Nourishing Hope Chicago
- Formation: 1970
- Founder: Jo Bolger, Kate Marshall, and Barbara Langer-Tchaou
- Type: 501(c)(3) non-profit organization
- Headquarters: 1716 W. Hubbard St. Chicago, IL 60622
- CEO: Mitzi D. Baum
- Website: nourishinghopechi.org

= Nourishing Hope =

American non-profit organization

Nourishing Hope Chicago is a 501(c)(3) non-profit organization which is focused on addressing food insecurity and promoting nutritional wellness in the Chicago metropolitan area. As one of the city's largest and longest-operating food pantries, Nourishing Hope serves food and essential resources to those in need. Through social service programs, including case management, mental health counseling, job search support.

== History ==
Nourishing Hope was established from the ground up in 1970. Originally known as "The People's Pantry of Lakeview," the newly founded organization functioned at a much smaller scale, but came to be one of the longest serving food pantries in Chicago. Now known as Nourishing Hope, the organization has evolved into a far-reaching community support organization that is dedicated to addressing food insecurity and promoting nutritional wellness in the Chicago metropolitan area.

Nourishing Hope began its mission to address hunger in the Lakeview community of Chicago. Originally operating out of local churches and grocery stores, the pantry served just under 100 people in its inaugural year. Over time, the food pantry has evolved into a comprehensive organization employing over 50 staff and supported by more than 6,000 volunteers, serving residents throughout Chicago with a focus on providing food assistance, social services, and mental health counseling.

In 1989, Nourishing Hope introduced a home delivery program offering home delivery of groceries. Initially Home Delivery served seniors and individuals with disabilities but later expanded. Clients must be eligible for a home delivery which runs only on Saturday, and only if they live within the service areas. This option grants individuals seeking food assistance more range in selecting the products they receive.

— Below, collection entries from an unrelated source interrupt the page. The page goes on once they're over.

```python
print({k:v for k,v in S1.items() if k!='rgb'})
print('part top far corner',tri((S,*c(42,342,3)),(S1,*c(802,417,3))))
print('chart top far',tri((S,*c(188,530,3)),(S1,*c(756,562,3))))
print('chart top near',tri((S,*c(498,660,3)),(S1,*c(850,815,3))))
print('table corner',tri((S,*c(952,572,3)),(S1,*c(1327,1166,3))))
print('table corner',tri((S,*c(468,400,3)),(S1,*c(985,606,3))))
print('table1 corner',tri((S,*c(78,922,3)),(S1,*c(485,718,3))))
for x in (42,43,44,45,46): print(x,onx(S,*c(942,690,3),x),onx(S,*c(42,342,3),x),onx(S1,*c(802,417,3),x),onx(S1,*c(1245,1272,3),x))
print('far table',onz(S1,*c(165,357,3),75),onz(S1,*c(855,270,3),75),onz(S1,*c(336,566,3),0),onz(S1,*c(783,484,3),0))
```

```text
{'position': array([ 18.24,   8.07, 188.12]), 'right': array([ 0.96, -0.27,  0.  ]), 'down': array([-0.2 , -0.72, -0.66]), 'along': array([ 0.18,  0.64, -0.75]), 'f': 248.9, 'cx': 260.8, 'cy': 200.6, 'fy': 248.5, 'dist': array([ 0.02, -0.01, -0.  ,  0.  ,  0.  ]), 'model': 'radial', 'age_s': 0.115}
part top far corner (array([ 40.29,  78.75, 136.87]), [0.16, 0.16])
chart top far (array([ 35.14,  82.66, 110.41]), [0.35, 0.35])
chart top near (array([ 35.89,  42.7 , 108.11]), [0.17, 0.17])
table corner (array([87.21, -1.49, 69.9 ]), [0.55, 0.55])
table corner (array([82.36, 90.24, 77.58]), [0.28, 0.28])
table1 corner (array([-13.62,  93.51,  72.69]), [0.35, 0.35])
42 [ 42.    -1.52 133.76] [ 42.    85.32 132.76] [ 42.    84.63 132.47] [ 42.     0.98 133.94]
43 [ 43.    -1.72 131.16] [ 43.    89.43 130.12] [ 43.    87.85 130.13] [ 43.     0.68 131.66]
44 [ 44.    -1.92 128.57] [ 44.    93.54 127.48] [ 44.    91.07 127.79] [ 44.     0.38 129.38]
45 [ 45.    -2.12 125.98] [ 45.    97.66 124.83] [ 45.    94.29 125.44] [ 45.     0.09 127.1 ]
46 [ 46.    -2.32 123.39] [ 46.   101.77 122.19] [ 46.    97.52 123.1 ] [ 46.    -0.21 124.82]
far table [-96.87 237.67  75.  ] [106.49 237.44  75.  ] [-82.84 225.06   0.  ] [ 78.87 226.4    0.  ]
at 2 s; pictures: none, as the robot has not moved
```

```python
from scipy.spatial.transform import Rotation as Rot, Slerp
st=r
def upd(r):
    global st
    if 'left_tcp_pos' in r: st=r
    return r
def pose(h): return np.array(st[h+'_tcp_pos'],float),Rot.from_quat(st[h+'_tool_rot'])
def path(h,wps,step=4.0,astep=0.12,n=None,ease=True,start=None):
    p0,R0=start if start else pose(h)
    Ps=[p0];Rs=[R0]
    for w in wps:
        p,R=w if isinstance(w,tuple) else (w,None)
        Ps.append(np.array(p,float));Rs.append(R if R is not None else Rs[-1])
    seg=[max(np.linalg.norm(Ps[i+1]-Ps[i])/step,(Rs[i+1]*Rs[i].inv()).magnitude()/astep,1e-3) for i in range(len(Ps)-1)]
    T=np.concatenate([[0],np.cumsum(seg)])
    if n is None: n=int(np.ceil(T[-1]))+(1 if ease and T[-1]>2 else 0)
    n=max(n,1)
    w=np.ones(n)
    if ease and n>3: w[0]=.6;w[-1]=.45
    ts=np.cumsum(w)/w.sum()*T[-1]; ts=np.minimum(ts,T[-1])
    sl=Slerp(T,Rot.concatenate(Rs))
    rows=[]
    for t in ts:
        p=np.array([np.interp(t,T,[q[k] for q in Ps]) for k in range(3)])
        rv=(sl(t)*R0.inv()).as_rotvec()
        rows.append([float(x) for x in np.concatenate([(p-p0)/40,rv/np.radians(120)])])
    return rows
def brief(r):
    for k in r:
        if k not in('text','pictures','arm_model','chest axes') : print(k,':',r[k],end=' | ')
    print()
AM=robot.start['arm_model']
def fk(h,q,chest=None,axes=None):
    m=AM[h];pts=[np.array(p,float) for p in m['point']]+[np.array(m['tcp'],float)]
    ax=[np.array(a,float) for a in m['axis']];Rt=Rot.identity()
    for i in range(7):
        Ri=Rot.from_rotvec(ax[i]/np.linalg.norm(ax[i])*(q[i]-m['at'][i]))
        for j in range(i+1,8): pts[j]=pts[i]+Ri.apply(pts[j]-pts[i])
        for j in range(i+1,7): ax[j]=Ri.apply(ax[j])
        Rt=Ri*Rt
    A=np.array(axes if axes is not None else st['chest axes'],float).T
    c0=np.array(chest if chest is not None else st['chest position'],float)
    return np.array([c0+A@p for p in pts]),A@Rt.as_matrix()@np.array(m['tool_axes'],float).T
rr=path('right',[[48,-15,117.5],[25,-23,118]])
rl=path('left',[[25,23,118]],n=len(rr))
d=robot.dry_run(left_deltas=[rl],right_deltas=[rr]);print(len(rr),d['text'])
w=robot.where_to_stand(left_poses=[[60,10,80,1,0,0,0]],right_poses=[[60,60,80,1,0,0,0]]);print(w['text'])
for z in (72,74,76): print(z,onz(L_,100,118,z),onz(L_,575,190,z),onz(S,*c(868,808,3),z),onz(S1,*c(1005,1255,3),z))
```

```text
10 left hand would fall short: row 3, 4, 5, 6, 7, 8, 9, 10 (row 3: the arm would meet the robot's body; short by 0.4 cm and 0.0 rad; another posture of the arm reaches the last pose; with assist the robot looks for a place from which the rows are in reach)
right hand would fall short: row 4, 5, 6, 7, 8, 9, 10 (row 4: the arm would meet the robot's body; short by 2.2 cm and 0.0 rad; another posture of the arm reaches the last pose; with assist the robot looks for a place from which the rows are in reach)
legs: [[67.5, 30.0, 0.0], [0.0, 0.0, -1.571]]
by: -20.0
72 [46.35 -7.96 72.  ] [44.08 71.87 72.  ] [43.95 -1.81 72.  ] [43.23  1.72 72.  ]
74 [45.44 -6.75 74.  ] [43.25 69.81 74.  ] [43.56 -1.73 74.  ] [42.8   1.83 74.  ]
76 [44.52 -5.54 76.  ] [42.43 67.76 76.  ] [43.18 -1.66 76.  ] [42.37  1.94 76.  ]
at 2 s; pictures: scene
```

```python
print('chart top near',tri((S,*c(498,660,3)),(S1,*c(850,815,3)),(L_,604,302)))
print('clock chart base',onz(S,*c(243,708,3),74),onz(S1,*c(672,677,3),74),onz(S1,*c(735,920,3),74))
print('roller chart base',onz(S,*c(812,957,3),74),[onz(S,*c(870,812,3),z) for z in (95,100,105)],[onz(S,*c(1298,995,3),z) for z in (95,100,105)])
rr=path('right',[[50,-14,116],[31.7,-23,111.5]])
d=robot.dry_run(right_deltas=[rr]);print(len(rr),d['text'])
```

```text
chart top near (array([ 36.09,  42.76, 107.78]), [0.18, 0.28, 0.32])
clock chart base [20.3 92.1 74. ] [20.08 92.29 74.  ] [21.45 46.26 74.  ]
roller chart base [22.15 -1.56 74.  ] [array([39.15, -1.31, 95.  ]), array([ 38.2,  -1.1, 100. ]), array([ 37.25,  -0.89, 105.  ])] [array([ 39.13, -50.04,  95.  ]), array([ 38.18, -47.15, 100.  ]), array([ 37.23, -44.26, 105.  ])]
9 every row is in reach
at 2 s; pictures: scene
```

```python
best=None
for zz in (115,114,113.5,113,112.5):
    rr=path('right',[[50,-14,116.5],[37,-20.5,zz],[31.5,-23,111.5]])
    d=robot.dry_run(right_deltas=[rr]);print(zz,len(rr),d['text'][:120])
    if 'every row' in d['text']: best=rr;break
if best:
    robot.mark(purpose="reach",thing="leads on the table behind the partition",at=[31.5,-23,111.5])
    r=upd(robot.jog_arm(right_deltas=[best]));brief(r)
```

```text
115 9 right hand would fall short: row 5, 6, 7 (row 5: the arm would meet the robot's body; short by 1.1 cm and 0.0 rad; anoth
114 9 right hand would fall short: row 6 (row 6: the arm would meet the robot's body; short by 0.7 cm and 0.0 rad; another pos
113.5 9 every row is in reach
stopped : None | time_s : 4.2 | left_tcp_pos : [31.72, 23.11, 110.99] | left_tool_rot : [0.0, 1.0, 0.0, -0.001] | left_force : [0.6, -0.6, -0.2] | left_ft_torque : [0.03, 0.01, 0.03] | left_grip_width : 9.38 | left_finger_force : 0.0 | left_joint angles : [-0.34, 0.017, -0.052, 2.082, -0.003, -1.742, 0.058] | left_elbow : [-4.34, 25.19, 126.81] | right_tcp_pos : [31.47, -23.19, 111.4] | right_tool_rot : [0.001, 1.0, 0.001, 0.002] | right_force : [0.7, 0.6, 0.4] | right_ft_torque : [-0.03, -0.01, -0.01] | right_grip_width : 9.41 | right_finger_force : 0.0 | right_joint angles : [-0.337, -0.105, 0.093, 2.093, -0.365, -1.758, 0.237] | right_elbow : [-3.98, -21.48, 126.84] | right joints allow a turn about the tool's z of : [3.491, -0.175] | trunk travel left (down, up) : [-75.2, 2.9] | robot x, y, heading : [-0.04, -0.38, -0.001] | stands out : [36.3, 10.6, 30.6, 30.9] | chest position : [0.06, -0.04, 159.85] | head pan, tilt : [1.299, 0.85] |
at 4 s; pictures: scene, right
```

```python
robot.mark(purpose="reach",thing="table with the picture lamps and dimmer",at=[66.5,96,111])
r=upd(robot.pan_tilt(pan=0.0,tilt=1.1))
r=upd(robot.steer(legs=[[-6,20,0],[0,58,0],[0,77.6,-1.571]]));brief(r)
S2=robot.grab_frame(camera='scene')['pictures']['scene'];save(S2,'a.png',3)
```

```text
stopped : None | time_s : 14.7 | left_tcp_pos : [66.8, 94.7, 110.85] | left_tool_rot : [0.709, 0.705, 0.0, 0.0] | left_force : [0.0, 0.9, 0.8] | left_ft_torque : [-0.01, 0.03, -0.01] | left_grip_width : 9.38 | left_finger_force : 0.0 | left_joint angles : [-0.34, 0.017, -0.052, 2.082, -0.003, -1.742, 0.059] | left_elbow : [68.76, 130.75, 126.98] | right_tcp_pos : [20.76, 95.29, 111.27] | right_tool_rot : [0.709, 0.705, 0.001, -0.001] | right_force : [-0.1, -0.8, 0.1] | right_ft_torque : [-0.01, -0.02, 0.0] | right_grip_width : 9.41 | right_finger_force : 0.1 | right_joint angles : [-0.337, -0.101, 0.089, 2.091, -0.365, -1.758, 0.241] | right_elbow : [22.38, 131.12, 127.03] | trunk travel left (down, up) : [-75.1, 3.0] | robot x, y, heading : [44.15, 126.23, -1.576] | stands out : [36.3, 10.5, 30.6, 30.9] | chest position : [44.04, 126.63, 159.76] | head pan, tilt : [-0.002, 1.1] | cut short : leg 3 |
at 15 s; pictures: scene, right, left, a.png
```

In 2023, Nourishing Hope received a $1 million grant from the Northern Trust Anchor Awards. The grant supports expansion, staff hiring, a delivery vehicle, software improvement, and potential partnerships for their digital grocery program and a possible South Side food pantry. In 2023, the organization provided the equivalent of 4 million meals to people in various communities throughout Chicago.

== Operations ==
Nourishing Hope Chicago originally operated out of a temporary location before acquiring a permanent building at 3945 N. Sheridan Road in 2015. The organization underwent a rebranding in 2022, emphasizing its commitment to personalized food distribution and innovative social service programs. Nourishing Hope focuses on personalized food distribution by catering to individual needs. Nourishing Hope's encompasses strategies to address accessibility challenges, including remote assistance for those unable to access in person.

Nourishing Hope's uses a multi-step approach, which addresses immediate food assistance.

== Programs ==
Nourishing Hope operates food distribution programs five days a week, matching individuals with the food they need and want.

Nourishing Hope employs licensed and trained professionals who assist clients experiencing depression, anxiety, grief, and other stressors. They focus on addressing the root causes of mental illness and do not require insurance for their services.

Nourishing Hope offers assistance to help individuals navigate state and local resources. Onsite resources are available for public benefits like SNAP, housing, and transportation. These service programs aim to help individuals find work and shelter. Nourishing Hope assists people when applying for public benefits such as Medicaid, online applications for housing waitlists, public transit, and other financial assistance and information about employment.

Nourishing Hope provides home delivery services for older adults, homebound individuals, and those living with disabilities.